Die Klöcherperle, Graz – mittlerweile geschlossen

Edit 28.11.2019: Die Klöcherperle hat in dieser Form mittlerweile geschlossen. Dort findet sich jetzt das Al Pomodoro.

Ich habe lange überlegt, wie ich mehrere Besuche desselben Restaurants handhabe und bin zu dem Entschluss gekommen, das es durchaus in Ordnung ist, Lokale öfters zu besprechen, da ein Besuch ja nur eine Momentaufnahme ist.

Wir essen gerne Wild, und so mussten wir der Klöcherperle zu deren Wildwochen definitiv einen Besuch abstatten. Aufmerksame Lesende wissen, dass ich das Lokal bereits einmal besprochen habe. Damals gab ich 6 von 10 Mickey Mouse-Schnitzerln. Schauen wir, wie es uns diesmal gefallen hat.

Mein Freund bestellte als Vorspeise die Kastanien-Schilcher-Suppe. Ich war sehr gespannt, da gerade die Suppe beim letzten Besuch nicht so gut abgeschnitten hatte.

Ich habe die Suppe natürlich gekostet und fand sie gut. Sie war durch die Kastanien natürlich recht süß, der Schilchergeschmack kam gut durch. Eine interessante Kombination! Mir wäre jedoch die ganze Portion zu viel gewesen aufgrund der Süße. Aber sie war wirklich gut.

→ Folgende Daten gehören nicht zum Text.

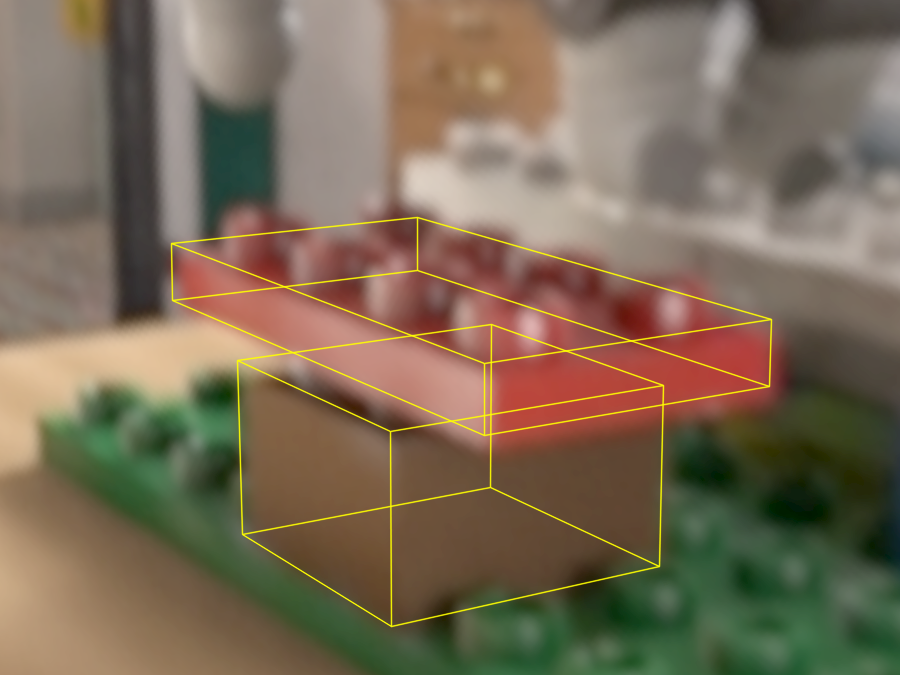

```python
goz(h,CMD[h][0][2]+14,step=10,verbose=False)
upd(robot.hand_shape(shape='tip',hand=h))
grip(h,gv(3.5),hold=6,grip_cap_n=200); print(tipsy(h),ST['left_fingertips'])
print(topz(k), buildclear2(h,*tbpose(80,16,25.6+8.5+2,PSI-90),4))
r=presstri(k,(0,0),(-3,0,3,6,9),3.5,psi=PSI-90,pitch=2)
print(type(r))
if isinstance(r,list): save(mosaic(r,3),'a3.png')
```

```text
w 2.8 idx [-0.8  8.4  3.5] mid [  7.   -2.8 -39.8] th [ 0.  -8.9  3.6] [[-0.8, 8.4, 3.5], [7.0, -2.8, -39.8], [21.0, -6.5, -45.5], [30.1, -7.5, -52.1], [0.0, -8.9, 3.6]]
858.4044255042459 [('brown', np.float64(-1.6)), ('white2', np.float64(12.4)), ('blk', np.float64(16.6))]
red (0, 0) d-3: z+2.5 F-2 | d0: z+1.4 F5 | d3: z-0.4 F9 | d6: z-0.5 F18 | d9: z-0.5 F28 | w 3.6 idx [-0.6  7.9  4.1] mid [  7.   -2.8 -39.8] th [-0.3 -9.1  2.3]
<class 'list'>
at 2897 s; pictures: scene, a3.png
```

Ich wählte als Hauptspeise das kurz gebratene Hirschschnitzel in Kräuterpanier mit Kartoffel-Pilz-Knödel und konfiertem Kürbis. Ich war mir nicht sicher, ob das jetzt eine normale Schnitzelpanier mit Kräutern ist, aber der Knödel ließ mich doch auf etwas anderes hoffen. Denn wo es einen Knödel gibt, gibt es meist auch Sauce.

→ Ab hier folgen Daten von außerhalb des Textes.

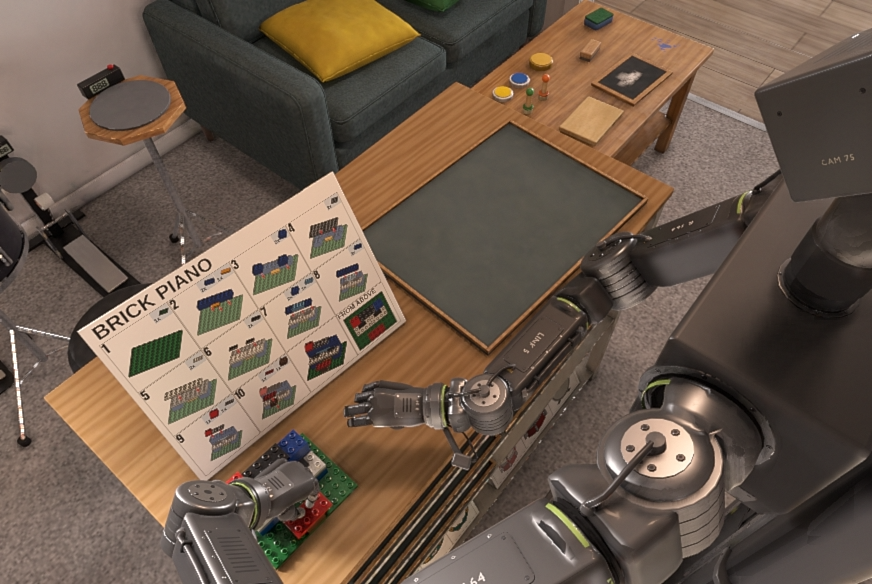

Und so war es auch. Es war keine Bröselpanier, sondern tatsächlich Kräuter, in denen das Hirschschnitzel gewendet wurde. Mir schmeckte das sehr gut. Der Hirsch war ausgezeichnet, nicht trocken, ausgezeichnet im Geschmack. Der Knödel war auch gut. Er hatte eine gute Pilzfülle – wobei ich mir beim Knödel nicht hundertprozentig sicher bin, ob das nicht doch ein Convenience-Produkt ist, weil er so dermaßen perfekt ausgeschaut hat. Im Zweifel natürlich für den Koch – wenn der den so perfekt gleichmäßig hinbekommt, ist das nicht schlecht. Wobei mir da der Witz mit dem einarmigen Koch einfällt… Egal. Kommen wir zum Kürbis: Der war auch wirklich gut. Ich hab’s ja eigentlich nicht so mit Kürbis als Beilage, aber in der Form ließ ich ihn mir gerne schmecken.

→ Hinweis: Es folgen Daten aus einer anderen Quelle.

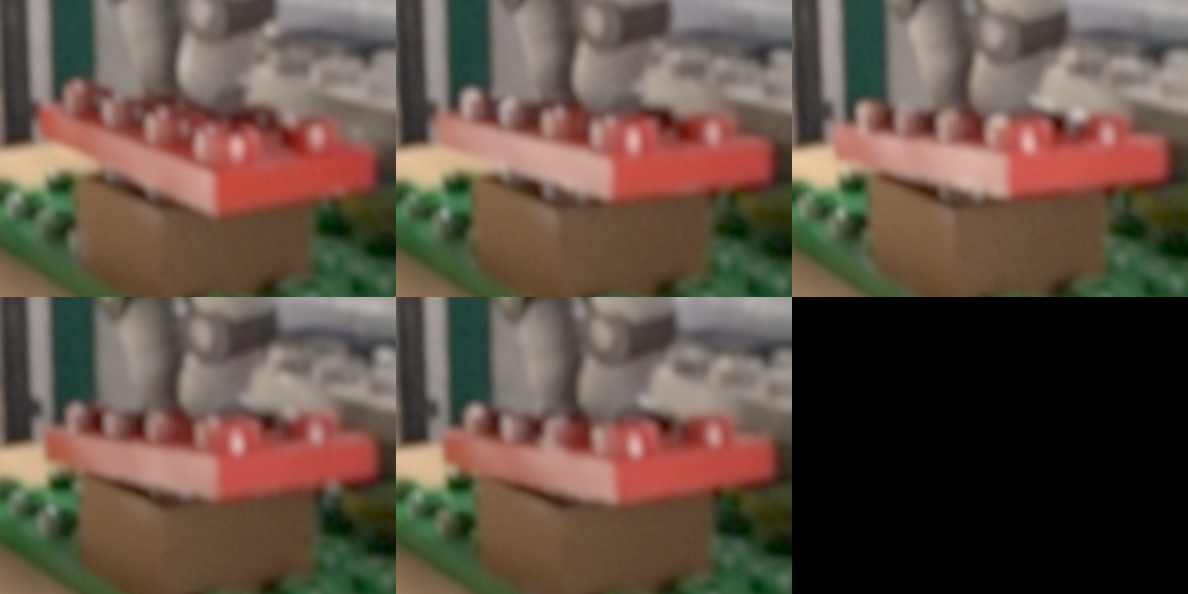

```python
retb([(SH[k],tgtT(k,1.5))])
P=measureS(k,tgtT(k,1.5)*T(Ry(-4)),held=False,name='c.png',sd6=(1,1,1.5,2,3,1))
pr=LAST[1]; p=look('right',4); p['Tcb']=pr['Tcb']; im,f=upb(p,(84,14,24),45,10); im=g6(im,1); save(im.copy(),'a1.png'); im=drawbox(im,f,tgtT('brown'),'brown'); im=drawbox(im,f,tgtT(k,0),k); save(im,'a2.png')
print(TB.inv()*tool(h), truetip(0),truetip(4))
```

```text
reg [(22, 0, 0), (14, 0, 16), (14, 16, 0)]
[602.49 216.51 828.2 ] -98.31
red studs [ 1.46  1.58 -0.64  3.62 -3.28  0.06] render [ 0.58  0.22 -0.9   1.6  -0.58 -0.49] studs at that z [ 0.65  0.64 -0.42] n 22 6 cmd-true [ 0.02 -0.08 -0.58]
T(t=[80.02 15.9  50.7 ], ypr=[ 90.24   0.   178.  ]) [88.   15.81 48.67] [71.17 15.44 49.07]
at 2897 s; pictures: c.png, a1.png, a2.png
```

Kommen wir zum anderen Hauptgericht. Mein Freund bestellte das Wildragout mit Semmelknödel und Rotweinbirne.

Normalerweise wäre auch Rotkraut dabei, auf das mein Freund aber verzichtete. Dafür bekam er einen zweiten Knödel, was sehr nett war. Ich hab natürlich auch gekostet und war ebenfalls begeistert. Das Fleisch war richtig zart, die Sauce hatte einen sehr guten Geschmack. Die Rotweinbirne war auch gut, aber wirklich sehr rotweinig. Wenn ich die gegessen hätte, wäre ich vermutlich betrunken gewesen. Ich vertrag ja nix. Auch die Knödel waren gut.

Fazit: Wir waren vom Wild in der Klöcherperle wirklich angetan. Alle Speisen waren sehr gut. Da kann man nicht meckern. Hervorheben möchte ich auch noch die wirklich nette Kellnerin, die uns perfekt bedient hat. Vielleicht irre ich mich, aber sie machte den Eindruck, als hätte sie das ganze wirklich als Lehrberuf absolviert – das findet man ja heute in der Gastronomie in der Unigegend schon eher selten. Ich kann auf jeden Fall nur empfehlen, der Klöcherperle einen Besuch abzustatten. Die Wildtage laufen noch bis zum 28. Oktober!

Meine völlig subjektive Bewertung: 8 von 10 Hirschgeweihen. Diesmal hat wirklich alles gepasst.